Morning y’all. Today’s dilemma: not really whether to borrow from family, but how much to borrow.
It’s a hypothetical because it would only happen if some up in the air job stuff happens and I have a good reason to buy a house approximately a year from now. I am definitely going to have a job after this contract ends, which is the good news; the question is where will this job be located, and a house may or may not be plausible depending. But let’s assume for the sake of argument that I am in fact going to be in a small city where I could buy a very nice house in the $90-110,000 range. It could be a bit less, but again, let’s go with the middle figure there, and assume I want a $20K down payment.
My current saving schedule would have me at only about $3000 in the down payment fund (as opposed to my various other savings funds for repairs, emergencies, travel, etc) by then. Uh….
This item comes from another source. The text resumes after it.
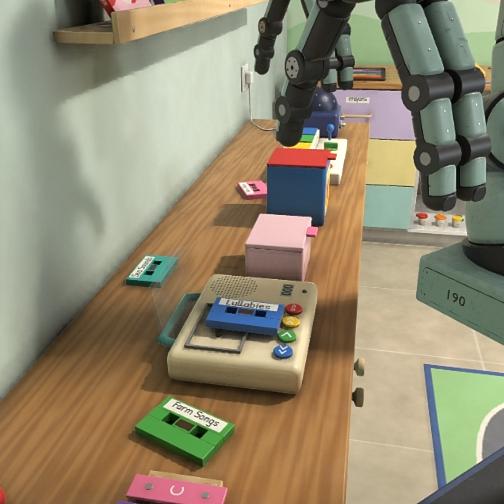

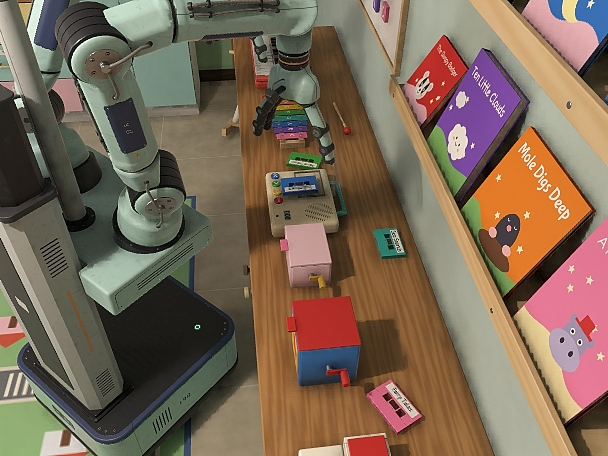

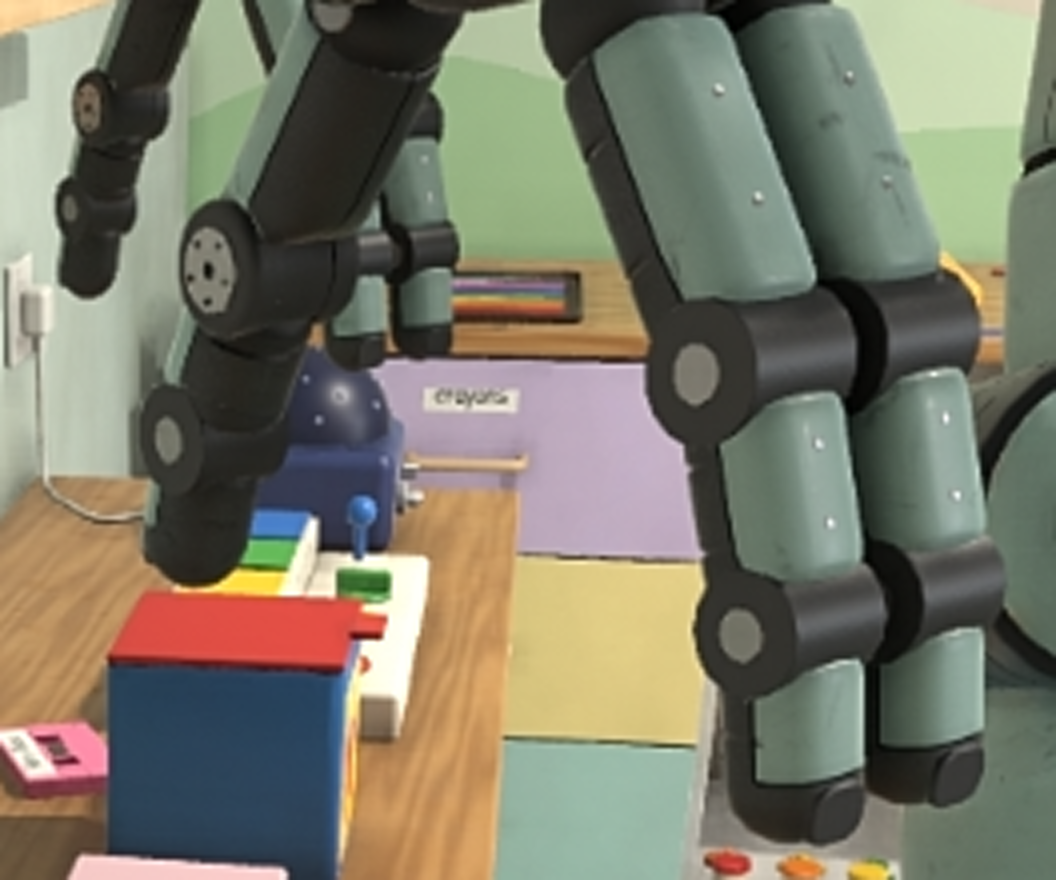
1) Raid the emergency etc funds. Not only do I think this is a bad idea in and of itself, but it also would probably only get me up into the $10000 range, which still isn’t $20K.
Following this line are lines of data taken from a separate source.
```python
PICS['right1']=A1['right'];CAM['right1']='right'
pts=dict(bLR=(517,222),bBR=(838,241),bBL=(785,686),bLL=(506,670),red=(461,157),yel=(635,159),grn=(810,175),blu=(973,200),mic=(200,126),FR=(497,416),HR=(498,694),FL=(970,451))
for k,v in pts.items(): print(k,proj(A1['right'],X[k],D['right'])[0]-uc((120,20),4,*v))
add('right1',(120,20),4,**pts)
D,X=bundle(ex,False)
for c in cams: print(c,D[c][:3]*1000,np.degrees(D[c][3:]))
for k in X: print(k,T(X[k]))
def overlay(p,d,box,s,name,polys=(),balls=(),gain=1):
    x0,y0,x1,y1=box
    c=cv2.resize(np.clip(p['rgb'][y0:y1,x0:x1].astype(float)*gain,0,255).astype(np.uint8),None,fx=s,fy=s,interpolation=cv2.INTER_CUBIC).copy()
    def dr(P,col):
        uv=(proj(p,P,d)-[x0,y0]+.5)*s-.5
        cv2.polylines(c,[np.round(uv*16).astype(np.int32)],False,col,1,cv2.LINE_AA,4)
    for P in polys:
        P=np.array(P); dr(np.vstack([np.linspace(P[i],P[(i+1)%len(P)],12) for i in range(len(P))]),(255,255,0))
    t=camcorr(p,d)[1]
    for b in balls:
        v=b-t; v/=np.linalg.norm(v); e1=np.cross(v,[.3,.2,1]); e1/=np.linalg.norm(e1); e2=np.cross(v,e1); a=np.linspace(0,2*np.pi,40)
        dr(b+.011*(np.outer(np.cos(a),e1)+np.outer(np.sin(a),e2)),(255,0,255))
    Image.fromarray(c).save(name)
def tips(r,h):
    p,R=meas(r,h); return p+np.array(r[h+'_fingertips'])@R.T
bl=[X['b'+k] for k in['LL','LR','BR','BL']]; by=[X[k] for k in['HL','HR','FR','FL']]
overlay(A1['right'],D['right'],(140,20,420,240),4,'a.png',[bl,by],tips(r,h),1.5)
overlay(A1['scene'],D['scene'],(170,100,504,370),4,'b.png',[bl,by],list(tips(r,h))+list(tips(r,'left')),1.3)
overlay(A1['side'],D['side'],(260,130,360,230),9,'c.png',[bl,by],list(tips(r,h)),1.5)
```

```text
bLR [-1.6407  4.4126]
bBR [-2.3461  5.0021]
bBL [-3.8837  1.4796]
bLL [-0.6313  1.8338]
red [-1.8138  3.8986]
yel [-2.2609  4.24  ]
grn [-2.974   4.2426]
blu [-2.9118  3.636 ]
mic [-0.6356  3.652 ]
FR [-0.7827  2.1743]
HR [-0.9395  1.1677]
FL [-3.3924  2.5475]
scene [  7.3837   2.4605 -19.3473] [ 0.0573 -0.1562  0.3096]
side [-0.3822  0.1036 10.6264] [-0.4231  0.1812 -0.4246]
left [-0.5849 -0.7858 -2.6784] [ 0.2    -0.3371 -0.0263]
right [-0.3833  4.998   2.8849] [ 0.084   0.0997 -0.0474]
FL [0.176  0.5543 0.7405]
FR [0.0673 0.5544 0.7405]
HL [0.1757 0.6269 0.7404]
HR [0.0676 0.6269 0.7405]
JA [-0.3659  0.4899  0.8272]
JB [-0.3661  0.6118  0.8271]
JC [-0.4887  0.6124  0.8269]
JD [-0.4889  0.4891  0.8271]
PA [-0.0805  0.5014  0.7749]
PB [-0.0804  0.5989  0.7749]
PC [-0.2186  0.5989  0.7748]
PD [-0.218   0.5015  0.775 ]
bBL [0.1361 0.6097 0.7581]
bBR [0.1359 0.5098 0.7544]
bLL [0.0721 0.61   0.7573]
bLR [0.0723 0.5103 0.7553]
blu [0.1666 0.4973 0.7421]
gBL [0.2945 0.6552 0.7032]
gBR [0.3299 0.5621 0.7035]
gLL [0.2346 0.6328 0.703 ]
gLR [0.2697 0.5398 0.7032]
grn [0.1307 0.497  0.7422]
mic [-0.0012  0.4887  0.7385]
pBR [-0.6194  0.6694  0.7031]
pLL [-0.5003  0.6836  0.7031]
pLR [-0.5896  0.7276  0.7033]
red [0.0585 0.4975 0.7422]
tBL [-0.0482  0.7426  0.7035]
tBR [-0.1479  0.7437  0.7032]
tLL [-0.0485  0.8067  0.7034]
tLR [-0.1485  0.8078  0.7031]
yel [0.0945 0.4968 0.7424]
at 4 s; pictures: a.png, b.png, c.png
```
2) Borrow $17K from my parents. Given the salary I’d be at, I could plausibly pay this off, while paying minimums on the mortgage itself, within a couple of years at the most, possibly faster if I had a renter share the house. I could very easily get it back to them before they’d need it themselves for the later part of their retirement. (We have a very good relationship, their own mortgage is paid off, and while I definitely would not take $17K from them as a gift, they could probably afford to do that, even. But I’d rather they have it back and spend it on themselves, at some point if not now.)
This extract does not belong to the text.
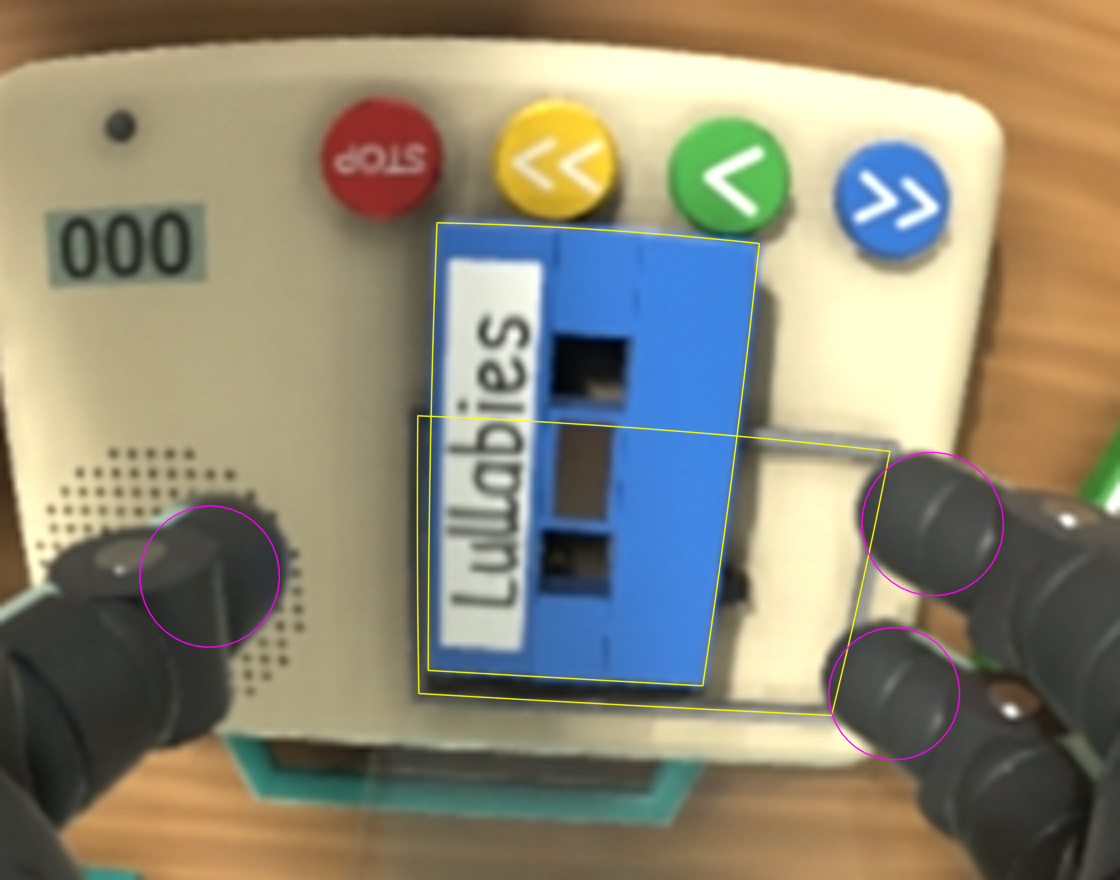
3) Stop contributing to retirement (which, to recap, I do at the rate of $1000 a month) either immediately, or beginning later in the fall, and bank that money instead. Depending on when I started and when I actually bought the house, I could have my own down payment savings account at about $13-15K, meaning that I’d only borrow about $5-7K from my parents, which I could repay in say six months in addition to the mortgage itself.
I’m leaning towards Option 3. I could stop contributing in September — by then my retirement accounts should be over $20K. I’d have about 7 or 8 months to save all the cash I possibly could, and if I did end up not buying after all, I would put that cash (1) an IRA til I maxed out and (2) a taxable investment account. And of course I’d restart my contributions as soon as I either bought, or decided not to buy.
However, maybe I’m wrong about this. I’m old, after all, and maybe house or no house, it’s just not a good idea to stop retirement contributions for any reason right now when I’ve only even had an account for a year. I’m really seeking thoughts on these scenarios — what am I not thinking about?